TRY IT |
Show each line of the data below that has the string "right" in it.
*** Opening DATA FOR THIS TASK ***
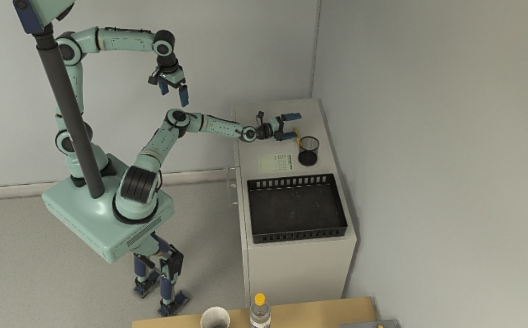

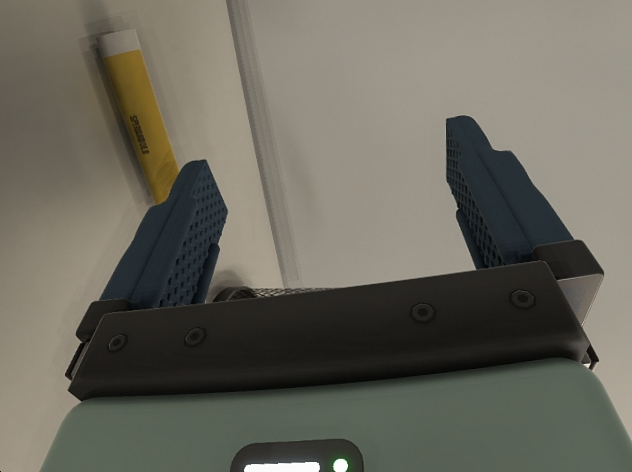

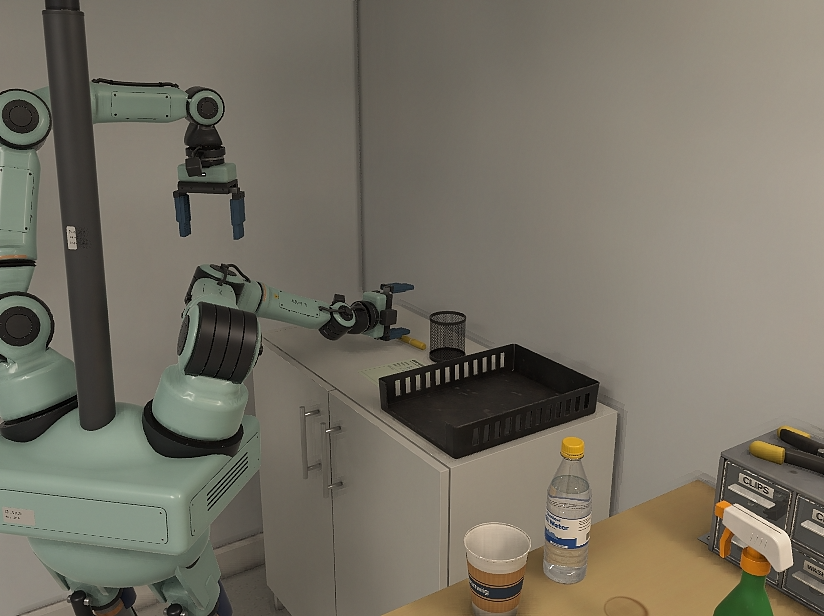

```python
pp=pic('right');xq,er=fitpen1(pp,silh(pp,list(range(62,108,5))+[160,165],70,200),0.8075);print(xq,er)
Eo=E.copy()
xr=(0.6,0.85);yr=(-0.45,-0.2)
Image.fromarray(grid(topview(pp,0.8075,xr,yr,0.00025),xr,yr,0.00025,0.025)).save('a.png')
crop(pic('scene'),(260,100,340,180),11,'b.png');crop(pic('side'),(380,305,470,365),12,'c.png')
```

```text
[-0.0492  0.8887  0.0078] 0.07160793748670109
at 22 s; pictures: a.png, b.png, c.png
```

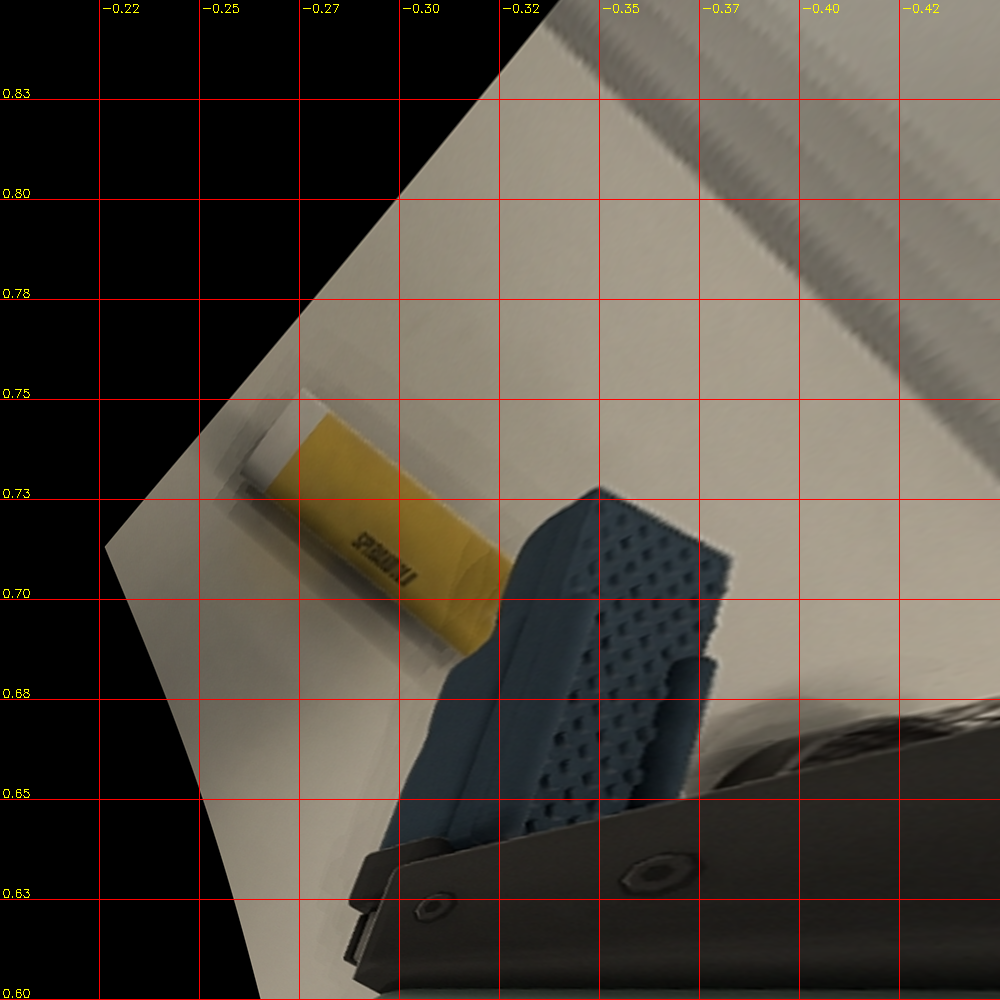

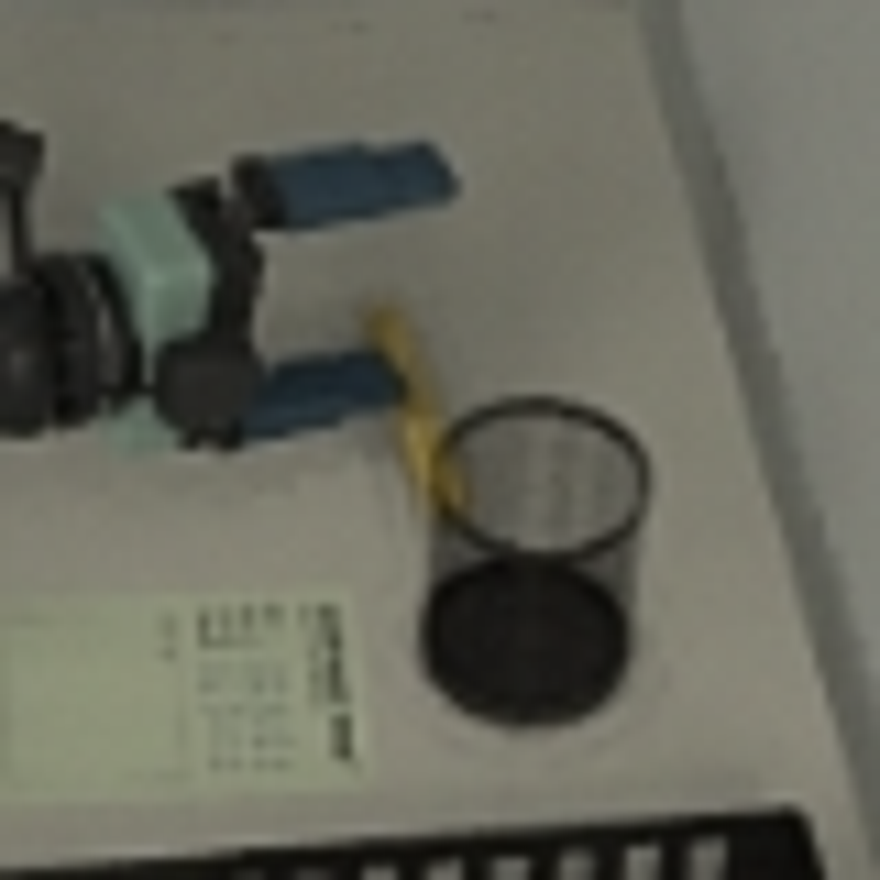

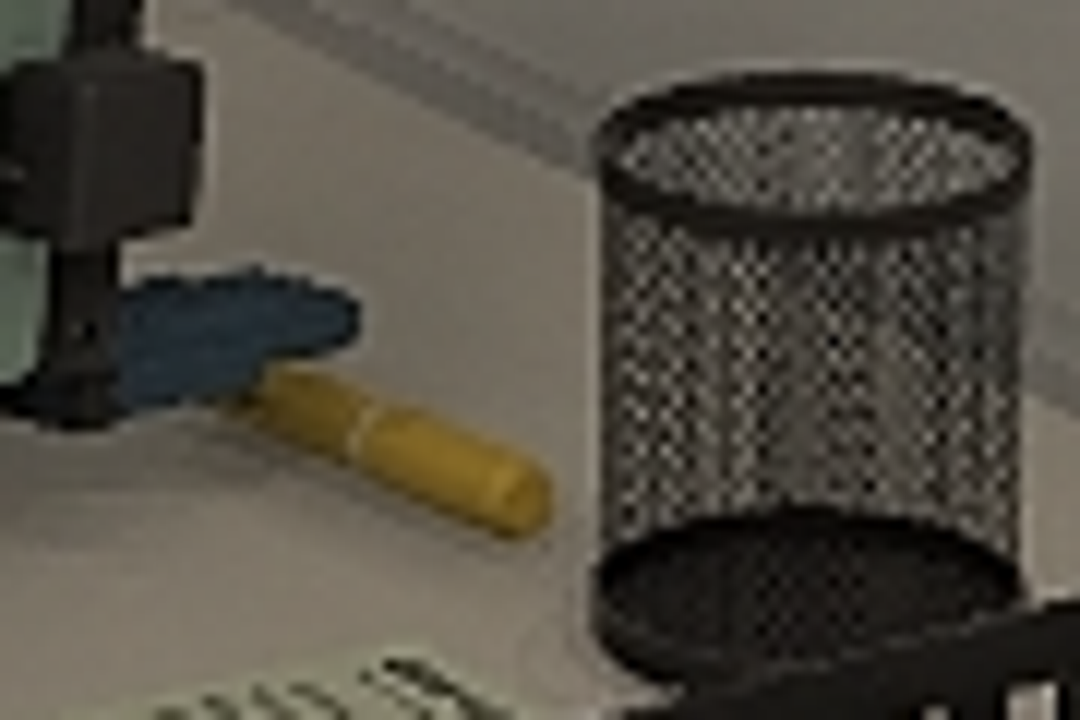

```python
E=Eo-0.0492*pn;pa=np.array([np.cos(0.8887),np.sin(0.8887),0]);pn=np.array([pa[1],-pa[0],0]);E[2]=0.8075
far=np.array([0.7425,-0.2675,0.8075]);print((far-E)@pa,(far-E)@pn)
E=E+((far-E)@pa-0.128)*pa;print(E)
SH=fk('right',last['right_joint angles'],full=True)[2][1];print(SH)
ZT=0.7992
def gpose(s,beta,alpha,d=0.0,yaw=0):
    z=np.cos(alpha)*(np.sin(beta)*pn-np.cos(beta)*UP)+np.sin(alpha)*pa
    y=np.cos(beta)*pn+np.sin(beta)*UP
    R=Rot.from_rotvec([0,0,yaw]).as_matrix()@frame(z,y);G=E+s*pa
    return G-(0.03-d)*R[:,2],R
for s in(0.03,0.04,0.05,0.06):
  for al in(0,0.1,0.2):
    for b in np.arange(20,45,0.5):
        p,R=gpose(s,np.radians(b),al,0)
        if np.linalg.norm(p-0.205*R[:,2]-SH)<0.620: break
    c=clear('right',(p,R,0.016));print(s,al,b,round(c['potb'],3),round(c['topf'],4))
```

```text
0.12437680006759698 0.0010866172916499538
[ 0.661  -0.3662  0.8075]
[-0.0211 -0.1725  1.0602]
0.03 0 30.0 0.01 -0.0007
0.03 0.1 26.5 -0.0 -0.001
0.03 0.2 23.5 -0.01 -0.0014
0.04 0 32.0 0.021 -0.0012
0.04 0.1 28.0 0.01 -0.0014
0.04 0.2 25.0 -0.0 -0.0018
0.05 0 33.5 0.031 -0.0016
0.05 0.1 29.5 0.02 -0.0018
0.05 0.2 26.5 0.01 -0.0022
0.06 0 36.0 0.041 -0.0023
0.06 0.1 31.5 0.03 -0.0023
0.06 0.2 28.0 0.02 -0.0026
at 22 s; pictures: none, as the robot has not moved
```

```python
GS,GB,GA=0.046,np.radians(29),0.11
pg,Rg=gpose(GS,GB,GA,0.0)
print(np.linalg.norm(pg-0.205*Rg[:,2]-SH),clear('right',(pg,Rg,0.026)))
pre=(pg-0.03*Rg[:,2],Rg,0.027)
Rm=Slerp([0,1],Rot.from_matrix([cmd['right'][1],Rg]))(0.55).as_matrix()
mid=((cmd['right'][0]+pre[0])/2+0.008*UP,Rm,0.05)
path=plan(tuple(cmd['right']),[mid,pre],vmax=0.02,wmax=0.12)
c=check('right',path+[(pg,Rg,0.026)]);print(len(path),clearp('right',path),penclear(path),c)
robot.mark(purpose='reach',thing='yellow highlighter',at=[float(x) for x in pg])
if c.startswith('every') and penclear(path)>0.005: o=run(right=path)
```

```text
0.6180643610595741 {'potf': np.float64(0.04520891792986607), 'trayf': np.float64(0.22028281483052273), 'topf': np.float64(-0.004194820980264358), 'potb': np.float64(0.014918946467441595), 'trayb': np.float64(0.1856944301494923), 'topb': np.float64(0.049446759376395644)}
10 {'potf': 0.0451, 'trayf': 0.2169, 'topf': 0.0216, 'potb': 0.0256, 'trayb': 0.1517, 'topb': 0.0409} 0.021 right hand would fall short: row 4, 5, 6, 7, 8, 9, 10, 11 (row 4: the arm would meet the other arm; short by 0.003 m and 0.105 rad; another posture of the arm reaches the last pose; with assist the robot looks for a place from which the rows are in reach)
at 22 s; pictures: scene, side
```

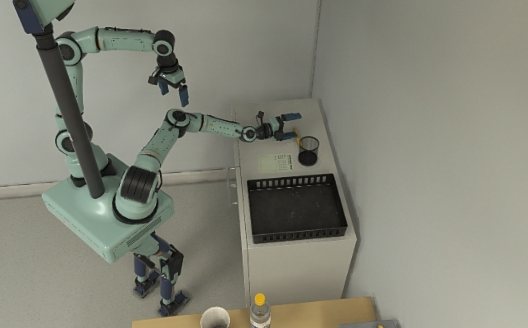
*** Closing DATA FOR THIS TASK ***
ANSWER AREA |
pp=pic('right');xq,er=fitpen1(pp,silh(pp,list(range(62,108,5))+[160,165],70,200),0.8075);print(xq,er)
SH=fk('right',last['right_joint angles'],full=True)[2][1];print(SH)
    c=clear('right',(p,R,0.016));print(s,al,b,round(c['potb'],3),round(c['topf'],4))
print(np.linalg.norm(pg-0.205*Rg[:,2]-SH),clear('right',(pg,Rg,0.026)))
Rm=Slerp([0,1],Rot.from_matrix([cmd['right'][1],Rg]))(0.55).as_matrix()
mid=((cmd['right'][0]+pre[0])/2+0.008*UP,Rm,0.05)
path=plan(tuple(cmd['right']),[mid,pre],vmax=0.02,wmax=0.12)
c=check('right',path+[(pg,Rg,0.026)]);print(len(path),clearp('right',path),penclear(path),c)
if c.startswith('every') and penclear(path)>0.005: o=run(right=path)
10 {'potf': 0.0451, 'trayf': 0.2169, 'topf': 0.0216, 'potb': 0.0256, 'trayb': 0.1517, 'topb': 0.0409} 0.021 right hand would fall short: row 4, 5, 6, 7, 8, 9, 10, 11 (row 4: the arm would meet the other arm; short by 0.003 m and 0.105 rad; another posture of the arm reaches the last pose; with assist the robot looks for a place from which the rows are in reach)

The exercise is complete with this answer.